La colère de la mairie de Paris après le saccage des Champs-Elysées

Pour Wauquiez, "on a laissé les violences dégénérer"

Chez les Républicains et au Rassemblement national, on accuse le Gouvernement et on appelle ce dernier à réagir. Le chef de file des Républicains, Laurent Wauquiez estime qu'"on a laissé les violences dégénérer" au cœur de Paris. 

François-Xavier Bellamy, tête de liste des Républicains aux Européennes, a appelé de son côté, à "mettre fin à l'impuissance de l'Etat" accusant le Gouvernement d'être "le seul responsable de cette défaite de la force publique". 

Eric Ciotti estime quant à lui que le Gouvernement est incapable de faire cesser ces violences. 

"Personne ne peut croire que les moyens nécessaires à la sécurité ont été mis. Si la loi anticasseurs, votée au Parlement, n’était pas bloquée par Emmanuel Macron, on serait plus efficace!", a fait valoir le centriste (UDI) Jean-Christophe Lagarde. La chef du Rassemblement national, Marine Le Pen a condamné "les Black Blocs" qui "détruisent, brûlent, violentent toujours en toute impunité". 

Pour les Verts, "Castaner n'a pas le niveau"

Au PS, Olivier Faure estime que c'est la politique d'Emmanuel Macron qui a "exacerbé les tensions, qui a creusé les inégalités, qui a finalement mis le feu au poudre d'un mouvement qui aujourd'hui ne s’interrompt pas"

Du côté des Verts, Julien Bayou, porte-parole d'EELV a estimé  que "Christophe Castaner n'a pas le niveau pour ce poste. On a un problème Castaner, c'est tout simplement irresponsable et très dangereux d'attiser et de provoquer les 'gilets jaunes'". Sur Twitter, il écrit que le mouvement conserve une grande sympathie auprès des Français, malgré les violences. 

Au Gouvernement, on veut se montrer ferme

Du côté du Gouvernement, l'heure était à l'urgence, ce samedi soir. Emmanuel Macron est revenu à la hâte de son week-end au ski, pour assister à une cellule de crise interministérielle qui s'est tenue dans la soirée, place Beauvau. "Nous avons aujourd'hui des gens qui essayent par tous les moyens (...) d'abîmer la République pour casser, pour détruire au risque de tuer", a affirmé le chef de l'Etat. "Beaucoup de choses ont été faites depuis novembre mais très clairement la journée d'aujourd'hui montre que sur ces sujet-là et ces cas-là, nous n'y sommes pas", a-t-il admis. 
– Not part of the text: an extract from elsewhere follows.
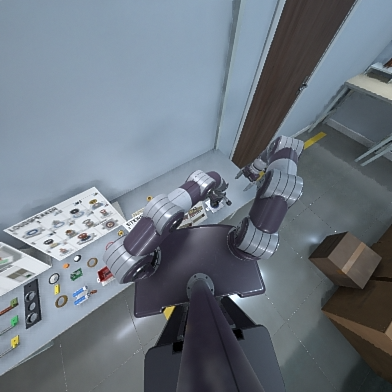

Edouard Philippe a réitéré "l'objectif de totale fermeté" du gouvernement contre "plusieurs milliers de personnes très déterminées, qui sont là pour créer le désordre". Des "professionnels de la casse et du désordre" pour Christophe Castaner. "Quelques démagos irresponsables", pour Richard Ferrand, président LREM de l'Assemblée nationale. Comme Edouard Philippe, il a dénoncé "ceux qui excusent ou qui encouragent" ces actes "inacceptables" s'en rendent "complices".